I remind him of the days when yachts just tied up and didn’t need cranes to get in and out of the water – he says these aren’t boats these are big expensive kites! And when you see them flying over the San Francisco Bay you can see what he means. Huge adaptability in skills being shown by our yachtsman and great courage also.  I walk on to the local breakfast cafe used by my SF daughter for many years, and being close to the yacht base it has plenty of  team members there, Oracle included. But when they talk to each other, it is kiwi accents that you hear. A global career in action – and the locals are really behind us.

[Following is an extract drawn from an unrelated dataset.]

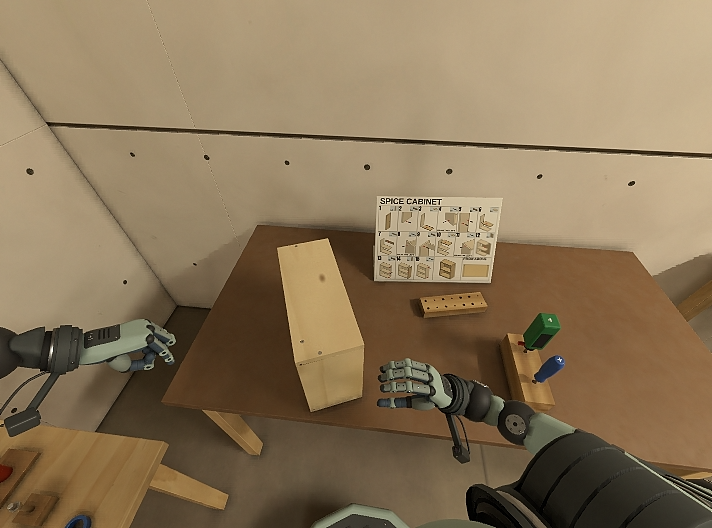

At the cafe I join the many others working on their laptops- my work is finishing the new Career Management Guide focussed on employability and self management skills. Self -Management – the transition to higher study or the transition to the workplace, begins with ways to self manage study and monitor progress. Project Manage Your Study introduces the workplace concept and skills of  Project Management as a means of encouraging organisation of study in a new and relevant framework, with the motivating factor of learning a future skill.

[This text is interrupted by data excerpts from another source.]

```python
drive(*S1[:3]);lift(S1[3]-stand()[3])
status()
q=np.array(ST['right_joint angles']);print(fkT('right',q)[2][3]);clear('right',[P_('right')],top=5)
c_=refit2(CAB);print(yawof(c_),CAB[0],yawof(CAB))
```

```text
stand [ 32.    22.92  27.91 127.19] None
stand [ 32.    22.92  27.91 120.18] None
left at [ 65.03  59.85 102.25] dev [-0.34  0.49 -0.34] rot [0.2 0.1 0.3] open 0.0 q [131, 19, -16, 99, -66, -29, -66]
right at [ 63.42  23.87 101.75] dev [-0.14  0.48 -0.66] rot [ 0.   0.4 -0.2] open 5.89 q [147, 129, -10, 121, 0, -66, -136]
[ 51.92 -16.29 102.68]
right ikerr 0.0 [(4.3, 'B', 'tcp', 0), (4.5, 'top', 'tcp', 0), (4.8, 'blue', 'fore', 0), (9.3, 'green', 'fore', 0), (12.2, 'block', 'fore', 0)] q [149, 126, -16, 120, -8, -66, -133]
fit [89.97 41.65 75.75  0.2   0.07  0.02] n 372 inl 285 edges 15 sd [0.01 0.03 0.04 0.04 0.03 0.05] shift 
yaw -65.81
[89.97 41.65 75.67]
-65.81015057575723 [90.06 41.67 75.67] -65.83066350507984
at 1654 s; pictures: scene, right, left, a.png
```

The Understand Employability section encourages the self-assessment of baseline workplace starter skills as well as more intermediate skills for tertiary students. Knowledge of the Professional YOU is required across all age groups as employers make it clear what they want is for young people to know what this means in the workplace. Two remarks that I heard recently highlight this:

-A conversation with an employer: ‘I employed my brother, but he turned up as my brother not as a new worker.  I didn’t want my brother here, I wanted a professional graphic designer. ‘

-Another conversation with a 23 year old unemployed graduate who said, “My personality is a bit much for most employers.”

“Why don’t you leave a bit of your personality at home?’ I asked.  “Employers are not paying you for your personality. Give them the worker you, the one  that did so well at her studies.”

” I hadn’t thought of that,’ she said. This was a bright young woman who hadn’t picked up  that work required a contract for behaviour as well as performance, and she is not the first young person to fail to understand this. We think they know this….but many don’t. Help them realise there is a Professional YOU and a Casual You, a productive you and a social you. They don’t all come to work at the same time!